Esses pesquisadores são os primeiros a sugerir que altos níveis de ruído nos neurônios podem ser benéficos, pois em quantidades ideais podem estimular positivamente o desempenho de determinadas tarefas. Isso se deve a um fenômeno que a comunidade científica chama de "ressonância estocástica". Raúl e seus colegas basearam sua pesquisa nessa ideia, apresentada por Simmons e sua equipe. Para isso, estudaram os resultados dos participantes em tarefas de reconhecimento de letras. Ao mesmo tempo, mediram seus traços autistas.
Neste experimento, Raúl e sua equipe submeteram os participantes com autismo e neurotipo a dois exercícios de identificação de letras: o primeiro no laboratório e o segundo online. Neste último caso, os sujeitos tiveram que identificar uma letra quando ela foi exibida contra um fundo visual estático com intensidade variável.
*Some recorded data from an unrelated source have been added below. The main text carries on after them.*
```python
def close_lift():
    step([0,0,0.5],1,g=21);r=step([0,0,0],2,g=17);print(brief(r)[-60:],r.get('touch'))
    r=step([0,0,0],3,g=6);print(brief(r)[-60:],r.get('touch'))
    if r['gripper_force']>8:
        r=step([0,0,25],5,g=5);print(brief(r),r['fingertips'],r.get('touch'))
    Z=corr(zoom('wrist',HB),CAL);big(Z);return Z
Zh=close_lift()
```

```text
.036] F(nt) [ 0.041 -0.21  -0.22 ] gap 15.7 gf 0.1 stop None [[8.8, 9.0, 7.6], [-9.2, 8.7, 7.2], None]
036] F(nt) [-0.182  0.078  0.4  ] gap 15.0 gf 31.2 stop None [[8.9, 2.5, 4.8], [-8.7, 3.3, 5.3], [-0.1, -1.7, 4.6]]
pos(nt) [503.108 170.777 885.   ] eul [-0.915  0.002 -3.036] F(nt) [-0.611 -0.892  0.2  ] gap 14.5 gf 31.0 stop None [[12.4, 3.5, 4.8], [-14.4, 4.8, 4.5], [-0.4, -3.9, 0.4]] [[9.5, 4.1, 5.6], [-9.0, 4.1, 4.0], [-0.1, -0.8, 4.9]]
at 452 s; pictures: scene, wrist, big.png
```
"Usando um fundo estático, adicionamos ruído visual adicional ao ruído neural já presente no cérebro de nossos participantes. Levantamos a hipótese de que o ruído visual faria com que os participantes com traços autistas leves tivessem um desempenho melhor", diz Raoul em um artigo de sua coautoria para o The Conversation. "A previsão mais interessante era que o ruído não ajudaria as pessoas com autismo alto, pois seu próprio ruído neural já garante o desempenho ideal", acrescentou.
Os resultados, disse Raoult, foram conclusivos, já que pessoas com altos níveis de autismo tiveram um desempenho melhor do que aquelas com baixo ruído neural. Isso sugere que seu próprio ruído neural já estava causando um efeito natural de ressonância estocástica, levando a um melhor desempenho.
"Os cérebros das pessoas com autismo são diferentes e têm suas limitações, mas também suas vantagens", diz Raul. Embora o estudo não tenha incluído participantes com autismo diagnosticado clinicamente, os pesquisadores conseguiram confirmar a hipótese de melhora no desempenho devido à ressonância estocástica no autismo.